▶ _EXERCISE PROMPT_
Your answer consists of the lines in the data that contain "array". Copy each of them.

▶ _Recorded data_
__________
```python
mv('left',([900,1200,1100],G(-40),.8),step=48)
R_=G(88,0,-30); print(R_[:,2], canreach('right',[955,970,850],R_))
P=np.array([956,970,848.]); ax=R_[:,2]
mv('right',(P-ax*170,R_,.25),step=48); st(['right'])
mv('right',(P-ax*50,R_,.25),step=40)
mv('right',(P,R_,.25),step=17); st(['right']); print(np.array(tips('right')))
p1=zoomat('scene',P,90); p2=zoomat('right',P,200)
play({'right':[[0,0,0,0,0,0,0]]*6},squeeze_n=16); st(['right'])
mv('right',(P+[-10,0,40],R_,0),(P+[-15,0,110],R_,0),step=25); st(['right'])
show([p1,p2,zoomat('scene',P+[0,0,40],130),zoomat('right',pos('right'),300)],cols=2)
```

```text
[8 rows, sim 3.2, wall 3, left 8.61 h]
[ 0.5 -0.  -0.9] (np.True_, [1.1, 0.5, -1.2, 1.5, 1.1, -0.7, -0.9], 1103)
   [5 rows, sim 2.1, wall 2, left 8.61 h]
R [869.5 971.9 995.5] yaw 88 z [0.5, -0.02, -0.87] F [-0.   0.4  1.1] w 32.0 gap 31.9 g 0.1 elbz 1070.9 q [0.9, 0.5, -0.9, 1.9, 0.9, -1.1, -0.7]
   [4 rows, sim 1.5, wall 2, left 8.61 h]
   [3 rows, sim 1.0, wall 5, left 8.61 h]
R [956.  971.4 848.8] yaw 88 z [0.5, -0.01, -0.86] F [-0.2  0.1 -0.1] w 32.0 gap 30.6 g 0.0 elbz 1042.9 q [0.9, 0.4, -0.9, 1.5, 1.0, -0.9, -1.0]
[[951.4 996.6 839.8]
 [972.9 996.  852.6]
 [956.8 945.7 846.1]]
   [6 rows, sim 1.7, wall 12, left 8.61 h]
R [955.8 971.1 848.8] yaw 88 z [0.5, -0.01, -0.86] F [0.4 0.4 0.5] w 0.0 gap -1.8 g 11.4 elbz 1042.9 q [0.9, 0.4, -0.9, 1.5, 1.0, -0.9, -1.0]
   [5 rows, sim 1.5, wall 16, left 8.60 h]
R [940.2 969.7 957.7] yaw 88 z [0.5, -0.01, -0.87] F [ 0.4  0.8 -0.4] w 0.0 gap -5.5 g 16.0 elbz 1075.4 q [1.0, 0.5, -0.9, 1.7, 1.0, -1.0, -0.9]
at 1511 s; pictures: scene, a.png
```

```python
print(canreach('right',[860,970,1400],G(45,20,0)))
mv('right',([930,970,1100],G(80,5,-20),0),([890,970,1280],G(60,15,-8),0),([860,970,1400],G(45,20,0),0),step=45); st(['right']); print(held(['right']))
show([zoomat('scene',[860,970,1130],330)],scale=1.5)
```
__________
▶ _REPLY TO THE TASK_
P=np.array([956,970,848.]); ax=R_[:,2]
mv('right',(P,R_,.25),step=17); st(['right']); print(np.array(tips('right')))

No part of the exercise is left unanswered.